Berry v. Fox
704 F. App'x 789
| 10th Cir. | 2017Background
- Duane Berry was indicted in the Eastern District of Michigan under 18 U.S.C. § 1038 for perpetrating false information and hoaxes.
- The Michigan district court found Berry suffered a mental disease rendering him unable to assist in his defense and committed him to the Attorney General for hospitalization to determine competency.
- While confined at the Federal Transfer Center (FTC) in Oklahoma City, Berry filed a 28 U.S.C. § 2241 habeas petition challenging his federal commitment.
- Before the district court ruled, Berry was transferred to a Michigan county jail; he maintained the transfer was temporary and sought return to federal custody to pursue his challenge.
- The magistrate judge recommended dismissal without prejudice as moot because Berry was no longer in Bureau of Prisons custody and the court could not grant effectual relief to the FTC warden; the district court adopted that recommendation.

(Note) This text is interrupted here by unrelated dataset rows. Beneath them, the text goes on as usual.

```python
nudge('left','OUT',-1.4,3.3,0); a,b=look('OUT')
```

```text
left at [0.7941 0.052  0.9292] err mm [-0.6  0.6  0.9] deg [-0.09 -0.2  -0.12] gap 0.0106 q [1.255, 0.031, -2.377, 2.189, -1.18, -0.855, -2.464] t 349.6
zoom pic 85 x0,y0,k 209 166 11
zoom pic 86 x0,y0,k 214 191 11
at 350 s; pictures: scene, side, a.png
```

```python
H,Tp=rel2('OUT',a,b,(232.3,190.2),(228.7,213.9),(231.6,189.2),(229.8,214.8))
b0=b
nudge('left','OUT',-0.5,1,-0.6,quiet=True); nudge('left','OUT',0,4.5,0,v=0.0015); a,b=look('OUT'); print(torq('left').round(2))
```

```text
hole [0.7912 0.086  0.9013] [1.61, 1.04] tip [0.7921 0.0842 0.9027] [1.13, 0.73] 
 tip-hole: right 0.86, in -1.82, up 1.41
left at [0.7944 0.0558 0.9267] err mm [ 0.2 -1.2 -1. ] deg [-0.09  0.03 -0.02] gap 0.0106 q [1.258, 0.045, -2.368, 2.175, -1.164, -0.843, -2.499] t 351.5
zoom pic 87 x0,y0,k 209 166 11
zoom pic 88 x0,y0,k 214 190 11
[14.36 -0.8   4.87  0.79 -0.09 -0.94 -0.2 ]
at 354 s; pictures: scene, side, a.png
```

- The Tenth Circuit affirmed the dismissal without prejudice, agreeing that transfer to state custody rendered the federal habeas petition moot and denying pending requests for judicial notice.
Issues
| Issue | Plaintiff's Argument | Defendant's Argument | Held |
|---|---|---|---|
| Mootness of § 2241 petition after transfer | Berry: transfer to state custody was temporary; district court retains jurisdiction and can order return to federal custody so he can pursue his claim | Respondent: transfer to state custody means court cannot provide effectual relief to federal warden; petition is moot | Petition is moot after transfer to state custody; dismissal without prejudice affirmed |
| Need for certificate of appealability | Berry: appeal challenges jurisdiction/transfer and need not show COA | Respondent: implicit that COA not required | Court: COA not required for this construction; appeal proceeds without COA |
| Jurisdiction under § 2241 | Berry: district court had jurisdiction when petition filed at FTC | Respondent: jurisdiction attaches where confined when filed but effectual relief is required | Court: jurisdiction initially attached but mootness defeats relief once transferred |
| Due process claim regarding removal | Berry: removal violated Fifth Amendment due process | Respondent: transfer removed possibility of injunctive relief on federal custody | Court: did not reach merits; dismissal for mootness prevented adjudication of due process claim |
Key Cases Cited
- Griffin v. Kastner, [citation="507 F. App'x 801"] (10th Cir.) (transfer to nonfederal custody can render federal habeas petition moot)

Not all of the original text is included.